MilitantEs d’associations de lutte contre le sida, d’Act Up-Paris, d’ARCAT et de l’UNALS, nous sommes présentes aujourd’hui afin de soutenir les prostituéEs et tous les travailleurSES du sexe qui sont criminaliséEs, considéréEs comme des délinquantEs et des inadaptéEs sociaux-LES.
Depuis l’application de l’article 225-10-1 de la Loi pour la Sécurité Intérieure du 18 mars 2003, qui pénalise les racolages actif et passif, les conditions de vie, de travail, d’accès aux soins et aux droits des travailleurSES du sexe se sont dégradées.
D’abord, la loi LSI leur a imposé la mobilité. Cette loi qui pénalise le racolage oblige les prostituéEs à s’éloigner des lieux traditionnels de prostitution pour s’enfoncer dans des zones de non-droit où ils et elles subissent des violences de plus en plus importantes. Contre ces violences, les prostituéEs ne peuvent pas porter plainte. Pour échapper à la répression policière, les prostituéEs doivent régulièrement changer de quartier, de ville et parfois même de pays. Elles doivent aussi travailler de plus en plus via internet.
Parce qu’elles doivent être plus mobiles, les prostituEs sont de plus en plus précaires et nous savons que la précarité fait le jeu de l’épidémie de sida et des IST. Aujourd’hui, la première préoccupation des prostituéEs est d’assurer leurs besoins les plus élémentaires : se nourrir et se loger. Ces besoins passent avant la prévention et le soin. Quand les prostituéEs en situation de précarité n’ont pas pu gagner 30 euros pour payer leur chambre d’hôtel, ils et elles peuvent être amenéEs à accepter une passe sans préservatif, souvent mieux payée qu’avec préservatif.

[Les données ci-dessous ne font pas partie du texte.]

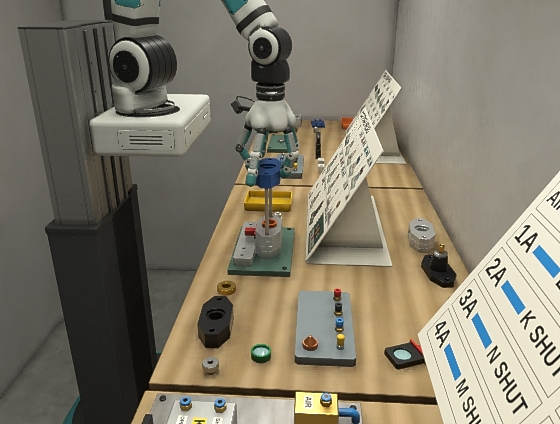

Depuis 2003 les associations de prévention constatent une augmentation du nombre d’IST chez les prostituées les plus précaires. Il faut le dire, la pénalisation du racolage accroît les risques d’infections au VIH/sida et autres IST (Infections Sexuellement Transmissibles). Et du fait de la mobilité, les associations de prévention ont de grandes difficultés à assurer un suivi satisfaisant. De même, le parcours thérapeutique des prostituéEs séropositifVes est de plus en plus chaotique.Du côté de la prévention, de l’accès aux soins et aux droits, les associations de santé communautaires sont de plus en plus fragiles. Les financements sont insuffisants pour couvrir l’élargissement de leurs terrains d’intervention.
Cette situation est incompatible avec les exigences de santé en matière de prévention du VIH et des IST. Nous dénonçons la schizophrénie d’un État qui, d’un côté, finance des actions de prévention et, de l’autre, rend impossible leur mise en place efficace. Quand, par exemple, des préservatifs peuvent servir à prouver un délit de racolage ou être confisqués par les forces de l’ordre. C’est tout le travail de prévention VIH/sida de ces dernières années qui est mis en péril par l’application de cet article.
Nous, associations de lutte contre le SIDA,
– dénonçons les répressions subies par les prostituéEs,
– dénonçons les conséquences de la pénalisation du racolage,
– alertons sur les conséquences sanitaires et sociales catastrophiques qu’entraînerait une pénalisation les clients.
Avant même le vote de la LSI, nous avions alerté les pouvoirs publics de ses futures conséquences désastreuses en termes de santé.
Nous avions raison.
Aujourd’hui nous dénonçons aussi les velléités d’une pénalisation des clients qui ne ferait qu’augmenter la précarité des prostituéEs et les rendrait encore plus vulnérables face au VIH/sida.
La politique actuelle de l’Etat concernant la prostitution ne protège pas les personnes, au contraire, elle les place dans une situation de précarité. Les prostituéEs ne sont pas nécessairement vulnérables, c’est le statut de délinquantEs dans lequel l’État les maintient qui les rend vulnérables.
Il est maintenant temps que l’État cesse de détruire par la répression ce que nous tentons de construire en terme de prévention. Nous exigeons la suppression du délit de racolage ainsi que toutes les mesures réprimant un libre exercice de la prostitution.